5. 鬼哭岭
作品:《只有我是路人吗?》 她的眼神如稚子般纯净,内里丝毫没有知晓那看起来和善无比的婆婆下药后该有的伤心与不解。
鹤春山见她如此做派,倒还真是觉得有几分意外。这几天相处下来,他本以为这小姑娘在风风火火的行动下是个不谙世事的棉花性子,没想到柔软无暇的棉花里竟还裹着团浓郁的黑芝麻馅。
“小姑娘,你今天真是有口福了。今日邻居送了我一只烧鹅。来,快趁热吃吧。”
婆婆见许苔一蹦一跳地出来,满脸堆笑着把她迎到饭桌旁。烧鹅看起来像是刚刚出炉的模样,那真叫一个皮焦油滑,诱人的香气直直冲上许苔的天灵盖。
许苔吸溜了一下口水,杏眼瞄了一眼背对她的崔皎皎,又仿佛不经意扫过窗台上不知何时出现的红色印记,右手快准狠地扯下一条鹅腿。
“那我就不客气啦!”
她捏住鹅腿就往嘴里送,嚼动时塞的满满的腮帮子像只小仓鼠般一动一动。
鹤春山也受婆婆的招呼,从房间里施施然出来,坐在凳子上,几乎没发出任何声音。他没有动桌上的烧鹅,只是在婆婆的招待下喝了一碗茶。
“——砰!”
几乎是烧鹅下肚的一瞬间,许苔的额头重重砸在桌子上,看起来已经完全昏死过去。鹤春山亦肩背松散指尖下垂,和许苔的状态并无不同。
当然,他俩都是装的。
许苔在师兄师姐的熏陶下,早已练成说慌不眨半分眼睛的高超能力,演技更是一等一的强。鹤春山又眼盲不能视物,自然未让那婆婆起疑心。
只见二人被婆婆和崔皎皎下药“迷晕”后,先前出去的邻居夫妇却突然进了门,把二人装进了一个不知是何构造的长棺里。
那长棺看起来极其普通,并不算太大,外面上了把有些生锈的小锁。鹤春山平躺在棺中,许苔被迫趴在他身上,脸蛋侧放,不偏不倚正好触碰到鹤美人的胸口。
许苔双手弯曲,半撑在鹤春山双臂处,温热气息不偏不倚撒在鹤春山地胸前。她半边脸压住了头发,便动作极轻地换了一遍脸,耳边心脏颤动的声音仿佛越来越强。
原来这里放松时是软的啊。
许苔偷偷咽了口唾沫,心虚地抬了抬头,感觉自己学到了什么新知识。
但快乐的时光总是短暂的。许苔只感觉他们这座长棺在地上拖行了半盏茶的时间。熟悉的眩晕感传来,他们的长棺自半空降落,锁在空中便已震开,棺木落地后自动弹开,像是吐出什么脏东西一样吐出二人。
许苔一个灵巧的鸽子翻身,脚尖猫一般点落在地,未发出半分声响。

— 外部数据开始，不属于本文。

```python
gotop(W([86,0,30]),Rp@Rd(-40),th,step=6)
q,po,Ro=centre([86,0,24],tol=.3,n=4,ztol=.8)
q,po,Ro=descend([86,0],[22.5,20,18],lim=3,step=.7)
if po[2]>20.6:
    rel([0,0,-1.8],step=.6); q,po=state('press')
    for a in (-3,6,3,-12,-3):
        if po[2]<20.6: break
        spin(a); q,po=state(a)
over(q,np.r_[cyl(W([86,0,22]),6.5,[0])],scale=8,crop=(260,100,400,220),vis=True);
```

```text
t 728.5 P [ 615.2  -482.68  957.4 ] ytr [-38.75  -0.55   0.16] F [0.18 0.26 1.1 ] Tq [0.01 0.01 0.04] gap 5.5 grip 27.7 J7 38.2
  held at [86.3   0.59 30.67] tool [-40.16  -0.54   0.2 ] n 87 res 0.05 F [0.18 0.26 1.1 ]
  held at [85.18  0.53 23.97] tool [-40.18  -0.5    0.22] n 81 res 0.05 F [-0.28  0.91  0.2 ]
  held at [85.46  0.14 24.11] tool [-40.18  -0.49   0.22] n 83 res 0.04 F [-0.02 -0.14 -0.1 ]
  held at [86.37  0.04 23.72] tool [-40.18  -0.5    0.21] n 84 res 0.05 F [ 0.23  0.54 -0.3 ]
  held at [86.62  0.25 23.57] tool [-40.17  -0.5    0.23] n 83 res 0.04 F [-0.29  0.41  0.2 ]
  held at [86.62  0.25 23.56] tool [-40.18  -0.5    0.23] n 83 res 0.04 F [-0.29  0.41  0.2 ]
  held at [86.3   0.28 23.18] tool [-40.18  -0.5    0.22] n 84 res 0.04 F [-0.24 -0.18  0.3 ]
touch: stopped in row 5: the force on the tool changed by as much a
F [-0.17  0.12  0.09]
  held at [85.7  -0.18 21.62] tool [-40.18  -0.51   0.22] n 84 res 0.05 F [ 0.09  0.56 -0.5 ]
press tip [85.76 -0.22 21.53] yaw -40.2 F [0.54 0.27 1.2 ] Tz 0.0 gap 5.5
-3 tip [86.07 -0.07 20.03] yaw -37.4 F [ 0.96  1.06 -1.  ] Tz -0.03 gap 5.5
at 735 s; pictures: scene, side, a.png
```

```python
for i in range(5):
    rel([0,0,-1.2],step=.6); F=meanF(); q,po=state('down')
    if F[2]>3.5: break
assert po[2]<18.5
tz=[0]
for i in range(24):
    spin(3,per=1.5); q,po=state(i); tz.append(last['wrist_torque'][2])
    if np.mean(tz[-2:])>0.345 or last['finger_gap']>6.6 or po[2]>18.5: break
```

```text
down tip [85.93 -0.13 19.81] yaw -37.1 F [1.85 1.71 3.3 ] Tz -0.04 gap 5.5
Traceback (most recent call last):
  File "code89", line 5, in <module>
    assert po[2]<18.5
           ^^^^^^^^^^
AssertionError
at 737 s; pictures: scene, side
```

鹤春山亦踏空而下,墨色大氅在空中划出一道新月痕迹。
此处好像是间宫殿,内里地面却非平缓,而是四周凸起中间低平的状态。许苔站住的地方正好是一个角落,地势之优可以让她纵观全场。
宫殿虽大,装饰却寥寥无几,只有墙上烛光摇曳,显得格外阴森。殿内四角有穿着甲胄的守卫,每个人都手执锋利长枪,面覆青铜兽面,看起来格外阴狠摄人。宫殿各处都散落着不同颜色款式的长棺,亦有七八个人在此地。
他们或是坐在地上默默流泪,或是双拳紧握强忍哭意。但大多数人的眼神都是一片死寂,像是对无底的绝望妥协了事。
鹤春山自从进了这地方,心情好像格外不佳,让许苔那小动物一般的灵敏雷达滴滴作响,直接挑了一名粉衫女子去问话。
“姐姐,我叫许苔。”她露出自己的招牌笑容,双唇一碰就开始真假掺杂地编,“这里是什么地方呀?我和哥哥被恶霸追杀,不小心迷路到了,这里的一个婆婆给了我们些食物,我感觉吃了食物后就想不起来事情了……”
她露出一副疑惑又天真地模样,引得那粉衫女子欲言又止。她眼神中既有着同情也有悲凉,整个人像支摇摇欲坠地残荷。
“我叫秋瑢,是在这鬼哭岭内长大的。”她看着面前的许苔,像是在透过她看另一个人。
“你在吃下食物之前,有没有看到一个图案,就像……一朵盛放的血花。”
许苔想起婆婆窗台上莫名出现的印记,乖巧地点了点头。
“那就是了。”秋瑢的眼中血丝遍布,像是哭了很久,“这里是岭主府邸,那血花是岭主留下的消息。凡是家中浮印此物者,每家每户至少献祭一人,送于城主府。”
“凡是不从者,全家性命皆忧。”
“我家除我之外,只剩母亲与小妹。母亲年事已高,小妹还是稚子,怎能承受如此苦痛。”
“那这个岭主召这么多人来是要做什么呢,他很无聊吗?”
秋瑢闻言,眼神更加慈爱,看向许苔的眼神像是看着一只不通世事的傻孢子:“鬼哭岭的岭主是魔修,召我们前来自然是要取走我们的血液。凡是来到这儿的人,稍后都会被抽取血液,直至岭主满意为止。”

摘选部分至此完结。